Former police officer who killed George Floyd is sentenced to another 21 years in prison

A federal judge sentenced Derek Chauvin, a former police officer who suffocated African-American George Floyd, to 21 years in prison for violating the victim’s civil rights.

Chauvin was already sentenced last year by a Minnesota state court to 22 and a half years in prison for the murder of Floyd, of which he will serve 15 years.

The former Minneapolis police officer pleaded guilty last February to violating Floyd’s civil rights after closing an agreement with the Prosecutor’s Office to simultaneously serve this sentence with the one he already faces for murder.

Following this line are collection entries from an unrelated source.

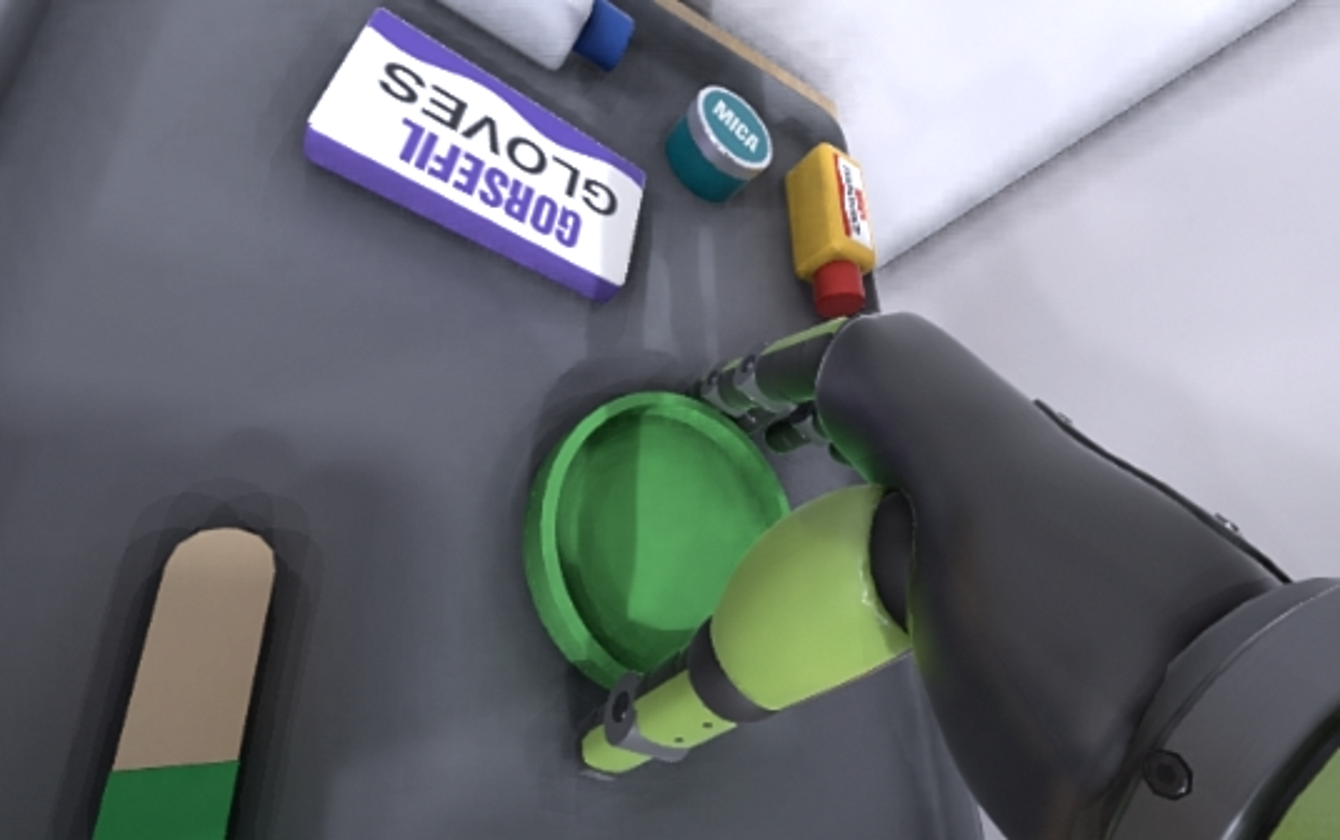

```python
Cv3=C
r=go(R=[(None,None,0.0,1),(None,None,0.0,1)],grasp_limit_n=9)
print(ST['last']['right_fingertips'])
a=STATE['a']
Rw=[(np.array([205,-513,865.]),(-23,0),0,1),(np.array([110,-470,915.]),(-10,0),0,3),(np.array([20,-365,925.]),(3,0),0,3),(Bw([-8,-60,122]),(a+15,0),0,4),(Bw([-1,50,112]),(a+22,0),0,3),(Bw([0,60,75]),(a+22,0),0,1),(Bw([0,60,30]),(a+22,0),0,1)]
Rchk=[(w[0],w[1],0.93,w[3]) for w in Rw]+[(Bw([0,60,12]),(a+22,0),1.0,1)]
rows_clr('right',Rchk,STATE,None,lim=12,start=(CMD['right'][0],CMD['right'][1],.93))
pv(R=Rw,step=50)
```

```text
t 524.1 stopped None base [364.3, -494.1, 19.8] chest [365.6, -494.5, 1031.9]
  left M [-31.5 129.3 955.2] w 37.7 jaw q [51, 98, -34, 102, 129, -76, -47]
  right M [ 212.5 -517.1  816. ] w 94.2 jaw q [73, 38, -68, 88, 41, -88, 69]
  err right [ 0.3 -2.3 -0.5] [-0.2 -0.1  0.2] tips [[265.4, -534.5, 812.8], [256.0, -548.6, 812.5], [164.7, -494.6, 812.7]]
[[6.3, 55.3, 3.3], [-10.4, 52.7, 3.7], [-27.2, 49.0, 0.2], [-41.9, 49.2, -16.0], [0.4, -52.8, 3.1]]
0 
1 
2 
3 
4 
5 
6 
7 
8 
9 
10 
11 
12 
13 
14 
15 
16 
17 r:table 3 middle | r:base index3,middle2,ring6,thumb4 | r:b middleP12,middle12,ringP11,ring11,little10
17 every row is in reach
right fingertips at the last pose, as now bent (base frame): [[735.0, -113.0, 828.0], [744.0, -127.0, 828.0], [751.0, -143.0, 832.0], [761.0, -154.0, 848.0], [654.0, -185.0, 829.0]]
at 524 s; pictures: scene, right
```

Chauvin was sentenced to 21 years in federal prison by Judge Paul Magnuson, who harshly criticized the former police officer’s performance in Floyd’s death.

The Prosecutor’s Office requested a sentence of 25 years, while Chauvin’s defense had requested a maximum of 20 years.

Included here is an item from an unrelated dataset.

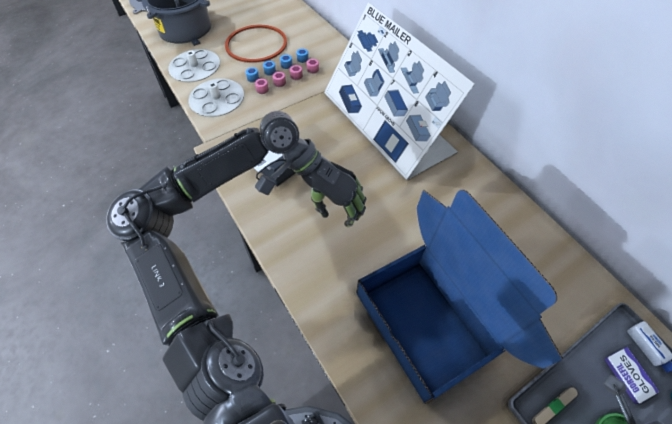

The federal crime of violating a person’s civil rights carries a range of sentences from prison to life in prison to death, depending on the circumstances of the crime and the injuries that result from it, according to the Justice Department.

Floyd died May 25, 2020 after Chauvin pressed his knee to his neck for more than nine minutes while trying to arrest him for having used a counterfeit bill to pay at a store.

Chauvin was accompanied by former agents Thomas Lane, Alexander Kueng and Tou Thao, who were already convicted last February of violating Floyd’s civil rights by not providing assistance while his partner suffocated him.

His murder, which was videotaped by witnesses on the street, triggered a wave of protests and racial riots in the United States not seen since the assassination of Martin Luther King in the late 1960s.